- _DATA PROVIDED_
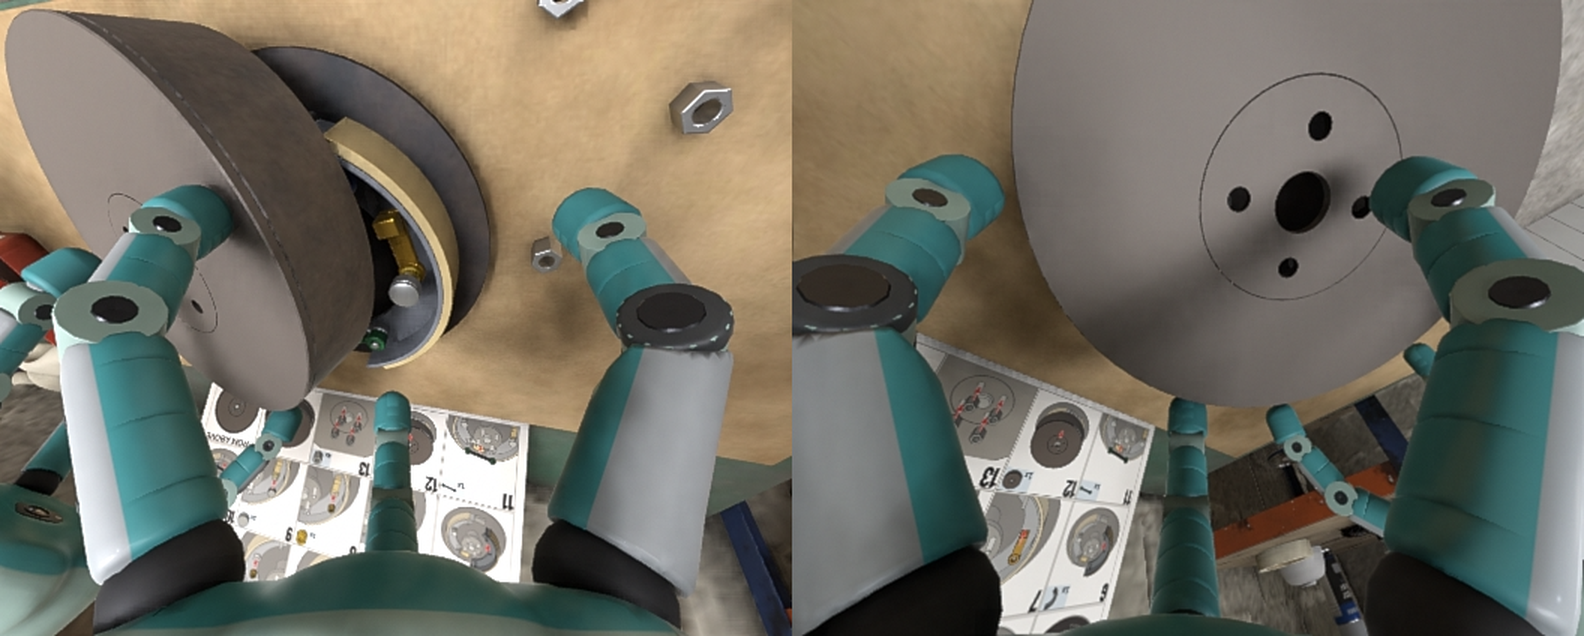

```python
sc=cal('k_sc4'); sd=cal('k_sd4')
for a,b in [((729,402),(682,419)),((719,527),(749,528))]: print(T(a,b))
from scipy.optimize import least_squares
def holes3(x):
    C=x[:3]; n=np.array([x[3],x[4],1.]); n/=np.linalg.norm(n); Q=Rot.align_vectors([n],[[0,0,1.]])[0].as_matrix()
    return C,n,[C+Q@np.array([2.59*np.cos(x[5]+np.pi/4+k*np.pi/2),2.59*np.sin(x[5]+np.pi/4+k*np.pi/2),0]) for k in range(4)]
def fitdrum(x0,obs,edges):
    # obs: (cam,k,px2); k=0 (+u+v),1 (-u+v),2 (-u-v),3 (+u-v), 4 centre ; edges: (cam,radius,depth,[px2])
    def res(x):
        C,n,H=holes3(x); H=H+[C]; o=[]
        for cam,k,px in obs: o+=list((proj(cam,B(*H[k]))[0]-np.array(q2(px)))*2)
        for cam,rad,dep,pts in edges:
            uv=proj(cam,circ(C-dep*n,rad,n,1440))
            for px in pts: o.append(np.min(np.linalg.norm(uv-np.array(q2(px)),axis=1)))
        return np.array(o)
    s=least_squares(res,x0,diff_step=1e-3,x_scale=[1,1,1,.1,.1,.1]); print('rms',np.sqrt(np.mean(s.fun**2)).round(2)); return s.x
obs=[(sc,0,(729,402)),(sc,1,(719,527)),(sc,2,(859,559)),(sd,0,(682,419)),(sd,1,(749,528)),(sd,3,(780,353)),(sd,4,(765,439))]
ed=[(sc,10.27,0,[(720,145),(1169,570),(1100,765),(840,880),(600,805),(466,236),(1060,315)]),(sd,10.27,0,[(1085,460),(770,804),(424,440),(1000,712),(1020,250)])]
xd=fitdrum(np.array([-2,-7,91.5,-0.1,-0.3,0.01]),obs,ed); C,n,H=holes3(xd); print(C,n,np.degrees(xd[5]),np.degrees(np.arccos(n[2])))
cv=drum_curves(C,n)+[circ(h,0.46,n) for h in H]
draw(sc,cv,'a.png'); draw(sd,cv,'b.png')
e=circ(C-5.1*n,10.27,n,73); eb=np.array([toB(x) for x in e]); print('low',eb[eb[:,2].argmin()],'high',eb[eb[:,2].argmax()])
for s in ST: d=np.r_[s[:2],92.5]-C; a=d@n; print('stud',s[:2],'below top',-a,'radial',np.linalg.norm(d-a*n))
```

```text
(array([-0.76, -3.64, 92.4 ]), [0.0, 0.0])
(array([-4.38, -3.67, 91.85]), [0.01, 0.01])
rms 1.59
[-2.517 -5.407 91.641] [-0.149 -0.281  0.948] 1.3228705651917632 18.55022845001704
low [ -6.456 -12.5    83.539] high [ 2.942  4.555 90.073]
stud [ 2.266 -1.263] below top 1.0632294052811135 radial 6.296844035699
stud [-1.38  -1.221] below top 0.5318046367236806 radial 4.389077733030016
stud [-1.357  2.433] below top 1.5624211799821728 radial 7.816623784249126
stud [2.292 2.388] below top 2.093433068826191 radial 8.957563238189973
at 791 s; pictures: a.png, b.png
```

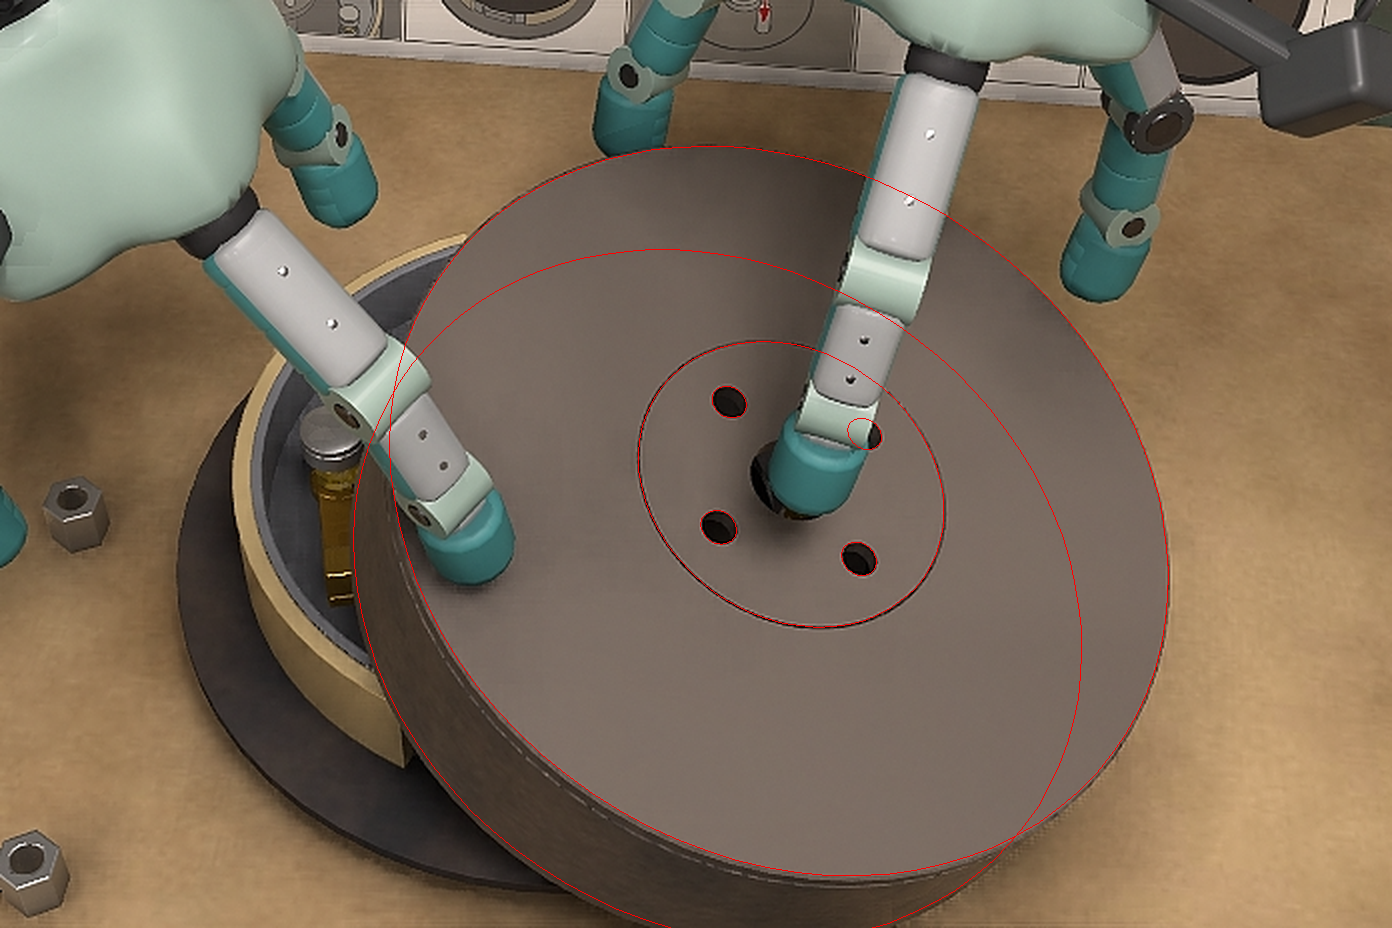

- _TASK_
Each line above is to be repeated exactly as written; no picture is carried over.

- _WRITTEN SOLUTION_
```python
sc=cal('k_sc4'); sd=cal('k_sd4')
for a,b in [((729,402),(682,419)),((719,527),(749,528))]: print(T(a,b))
from scipy.optimize import least_squares
def holes3(x):
    C=x[:3]; n=np.array([x[3],x[4],1.]); n/=np.linalg.norm(n); Q=Rot.align_vectors([n],[[0,0,1.]])[0].as_matrix()
    return C,n,[C+Q@np.array([2.59*np.cos(x[5]+np.pi/4+k*np.pi/2),2.59*np.sin(x[5]+np.pi/4+k*np.pi/2),0]) for k in range(4)]
def fitdrum(x0,obs,edges):
    # obs: (cam,k,px2); k=0 (+u+v),1 (-u+v),2 (-u-v),3 (+u-v), 4 centre ; edges: (cam,radius,depth,[px2])
    def res(x):
        C,n,H=holes3(x); H=H+[C]; o=[]
        for cam,k,px in obs: o+=list((proj(cam,B(*H[k]))[0]-np.array(q2(px)))*2)
        for cam,rad,dep,pts in edges:
            uv=proj(cam,circ(C-dep*n,rad,n,1440))
            for px in pts: o.append(np.min(np.linalg.norm(uv-np.array(q2(px)),axis=1)))
        return np.array(o)
    s=least_squares(res,x0,diff_step=1e-3,x_scale=[1,1,1,.1,.1,.1]); print('rms',np.sqrt(np.mean(s.fun**2)).round(2)); return s.x
obs=[(sc,0,(729,402)),(sc,1,(719,527)),(sc,2,(859,559)),(sd,0,(682,419)),(sd,1,(749,528)),(sd,3,(780,353)),(sd,4,(765,439))]
ed=[(sc,10.27,0,[(720,145),(1169,570),(1100,765),(840,880),(600,805),(466,236),(1060,315)]),(sd,10.27,0,[(1085,460),(770,804),(424,440),(1000,712),(1020,250)])]
xd=fitdrum(np.array([-2,-7,91.5,-0.1,-0.3,0.01]),obs,ed); C,n,H=holes3(xd); print(C,n,np.degrees(xd[5]),np.degrees(np.arccos(n[2])))
cv=drum_curves(C,n)+[circ(h,0.46,n) for h in H]
draw(sc,cv,'a.png'); draw(sd,cv,'b.png')
e=circ(C-5.1*n,10.27,n,73); eb=np.array([toB(x) for x in e]); print('low',eb[eb[:,2].argmin()],'high',eb[eb[:,2].argmax()])
for s in ST: d=np.r_[s[:2],92.5]-C; a=d@n; print('stud',s[:2],'below top',-a,'radial',np.linalg.norm(d-a*n))
```

```text
(array([-0.76, -3.64, 92.4 ]), [0.0, 0.0])
(array([-4.38, -3.67, 91.85]), [0.01, 0.01])
rms 1.59
[-2.517 -5.407 91.641] [-0.149 -0.281  0.948] 1.3228705651917632 18.55022845001704
low [ -6.456 -12.5    83.539] high [ 2.942  4.555 90.073]
stud [ 2.266 -1.263] below top 1.0632294052811135 radial 6.296844035699
stud [-1.38  -1.221] below top 0.5318046367236806 radial 4.389077733030016
stud [-1.357  2.433] below top 1.5624211799821728 radial 7.816623784249126
stud [2.292 2.388] below top 2.093433068826191 radial 8.957563238189973
at 791 s; pictures: a.png, b.png
```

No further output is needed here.